Lo que el sevillano le dice a la diosa es un secreto entre ambos ante del ritual de colocarle una bandera en el cuello y la bufanda en la cabeza. En lo más alto también estuvo Marcelo y la «orejona» para una foto que se mantendrá en la memoria. Antes de salir camino del Bernabéu, Ramos quiso contestar a Juanfran y entonó el cántico de «que se enteren quién manda en la capital». Theo Hernández le hizo un guiño a su hermano Lucas al asegurar que acababan de pasar por Neptuno «y no había mucha gente». La Supercopa de Europa más madrileña de la historia, el 15 de agosto en Tallin (Estonia) ya se ha empezado a jugar, en lo que será un derbi de la ciudad por el primer título del curso.

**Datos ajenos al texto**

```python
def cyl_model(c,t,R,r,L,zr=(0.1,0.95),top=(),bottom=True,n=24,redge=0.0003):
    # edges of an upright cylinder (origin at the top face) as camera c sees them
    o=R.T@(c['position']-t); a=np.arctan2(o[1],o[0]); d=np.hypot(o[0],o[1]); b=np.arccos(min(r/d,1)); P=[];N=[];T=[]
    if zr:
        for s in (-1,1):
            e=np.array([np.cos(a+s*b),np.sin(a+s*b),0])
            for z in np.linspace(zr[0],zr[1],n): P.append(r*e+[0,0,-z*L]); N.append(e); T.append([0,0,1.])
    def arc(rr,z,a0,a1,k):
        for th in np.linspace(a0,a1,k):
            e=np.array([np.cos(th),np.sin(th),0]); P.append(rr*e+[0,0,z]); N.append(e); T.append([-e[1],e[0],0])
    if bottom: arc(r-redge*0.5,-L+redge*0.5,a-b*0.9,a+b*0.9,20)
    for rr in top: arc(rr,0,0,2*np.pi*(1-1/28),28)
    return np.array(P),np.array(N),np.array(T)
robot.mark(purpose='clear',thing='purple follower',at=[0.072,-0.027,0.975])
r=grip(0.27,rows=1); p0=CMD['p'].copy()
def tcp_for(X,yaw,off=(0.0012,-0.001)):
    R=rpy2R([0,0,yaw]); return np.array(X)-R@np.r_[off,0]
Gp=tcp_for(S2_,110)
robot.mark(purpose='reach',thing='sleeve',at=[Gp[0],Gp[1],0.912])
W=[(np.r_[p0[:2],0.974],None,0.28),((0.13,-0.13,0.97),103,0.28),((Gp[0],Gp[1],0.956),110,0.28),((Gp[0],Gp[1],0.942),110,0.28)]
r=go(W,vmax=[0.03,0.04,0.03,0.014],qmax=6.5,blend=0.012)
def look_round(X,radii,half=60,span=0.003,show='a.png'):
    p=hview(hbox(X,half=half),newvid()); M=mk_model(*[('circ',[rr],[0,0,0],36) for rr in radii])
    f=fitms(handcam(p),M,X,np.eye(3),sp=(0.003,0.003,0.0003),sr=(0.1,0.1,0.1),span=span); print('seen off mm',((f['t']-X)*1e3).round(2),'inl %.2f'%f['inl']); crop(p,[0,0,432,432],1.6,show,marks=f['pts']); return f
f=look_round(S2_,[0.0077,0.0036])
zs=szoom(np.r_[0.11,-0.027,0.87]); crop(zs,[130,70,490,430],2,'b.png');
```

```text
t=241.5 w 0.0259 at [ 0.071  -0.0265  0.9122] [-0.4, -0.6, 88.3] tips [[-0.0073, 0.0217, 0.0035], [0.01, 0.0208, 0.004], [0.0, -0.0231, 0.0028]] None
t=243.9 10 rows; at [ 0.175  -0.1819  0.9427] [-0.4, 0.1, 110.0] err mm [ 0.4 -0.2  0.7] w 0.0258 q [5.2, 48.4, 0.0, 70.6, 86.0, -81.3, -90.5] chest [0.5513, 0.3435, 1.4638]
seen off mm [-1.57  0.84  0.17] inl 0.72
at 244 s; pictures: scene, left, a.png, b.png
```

Los rojiblancos han ganado la Liga Europa y han sido segundos en España. Los blancos terminaron terceros el torneo liguero y acaban de conseguir la Champions número 13. Ambos han conseguido que Madrid sea ahora mismo la capital del fútbol.

«Se dice pronto, señores»

«Vamos, más energía, que somos trece veces campeones de Europa, se dice pronto, señores», gritó Ramos a la afición en Cibeles. Después de descansar del viaje los futbolistas llegaron con las fuerzas intactas a una celebración que continuó en el Bernabéu con la promesa de empezar ya a buscar la próxima Liga de Campeones. Es lo que exige un club como el Madrid.